The aftermath of a Russian airstrike in Aleppo
Russia is mounting a far-reaching cyber espionage campaign against Syrian opposition groups and NGOs, as Moscow seeks to influence the flow of information on the country’s humanitarian crisis and obscure the full extent of its military operations there.
Targets include some of the most important human rights organisations and aid groups operating in the country, such as the Syrian Observatory of Human Rights, which reports on military incidents and is frequently cited in western media outlets, the Financial Times has learnt. The operation shares many of the hallmarks of Moscow’s sustained hacking campaign against the Ukrainian government in 2013 and 2014.
Details of the Syrian campaign were discussed with two senior intelligence officials, one from Europe and one from a country neighbouring Syria. The operation was large in scale and systematic in nature, one of them said, speaking on condition of anonymity, adding that the campaign was directed by the FSB, Russia’s state security agency.
Governmental and private sector groups have also been heavily targeted in Turkey, reflecting Ankara’s role as a protagonist in the battle for Syria. “There’s a major Russian cyber response right now because of a worsening relationship [with Ankara],” the regional intelligence official said, citing Turkey’s shooting down of a Russian jet in November as a turning point.
It is unclear just how many organisations have been compromised, but the malware used by the Russian agents could be used to erase data, propagate disinformation from official accounts or gather intelligence on highly sensitive targets gleaned from NGOs’ contact books.
Western intelligence agencies fear that that could allow Russia to mount a significant disinformation campaign if it chooses too, greatly complicating an already complex situation.

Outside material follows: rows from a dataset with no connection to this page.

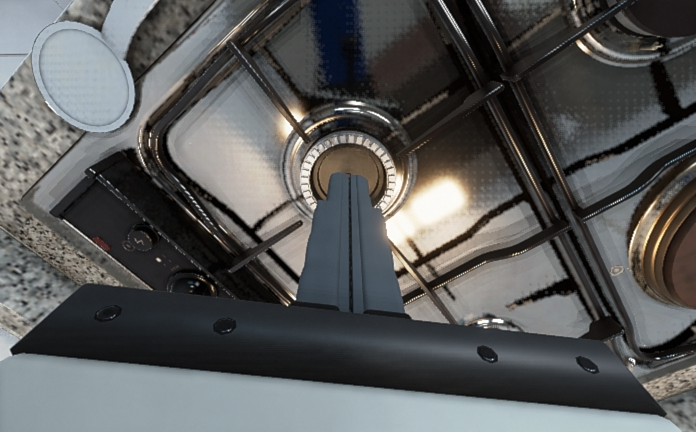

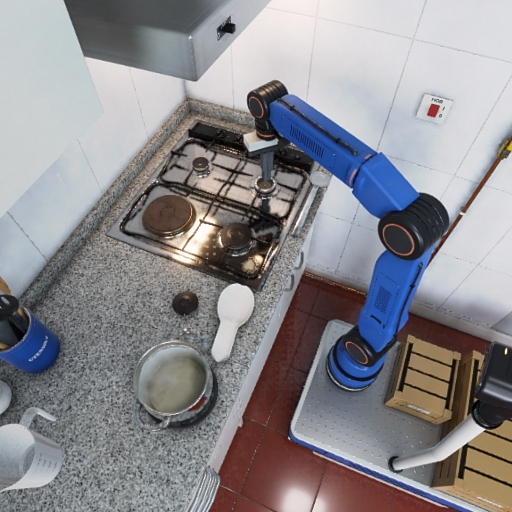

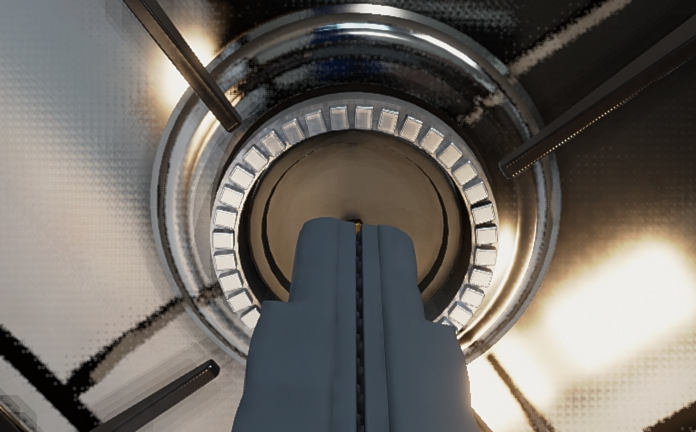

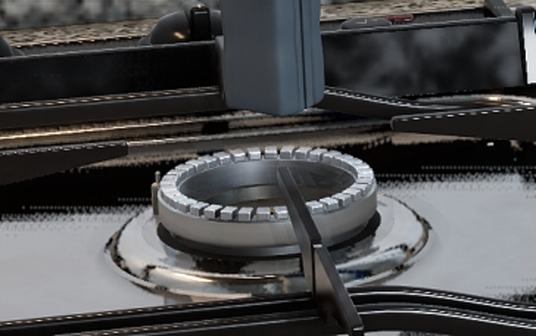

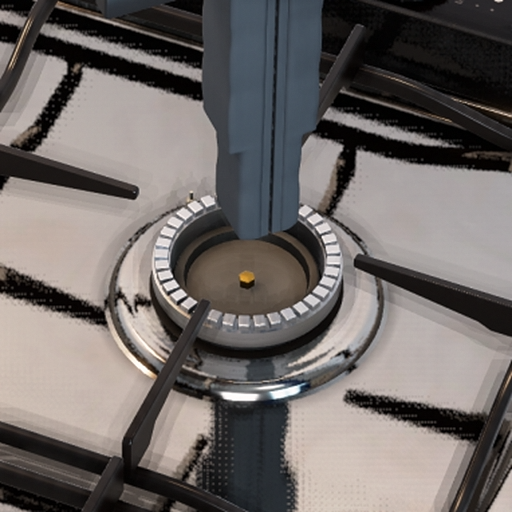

Officials and politicians in the US-led alliance fighting against Isis in Syria believe that Russia is deliberately “weaponising” the Syrian refugee crisis by attacking civilian targets in the country to increase pressure on Europe.
Richard Turner, head of Middle East and Europe at FireEye, the cyber security group, said that his organisation had tracked Moscow’s cyber campaign against Syrian organisations since December, adding that it had been growing in size since the start of the year.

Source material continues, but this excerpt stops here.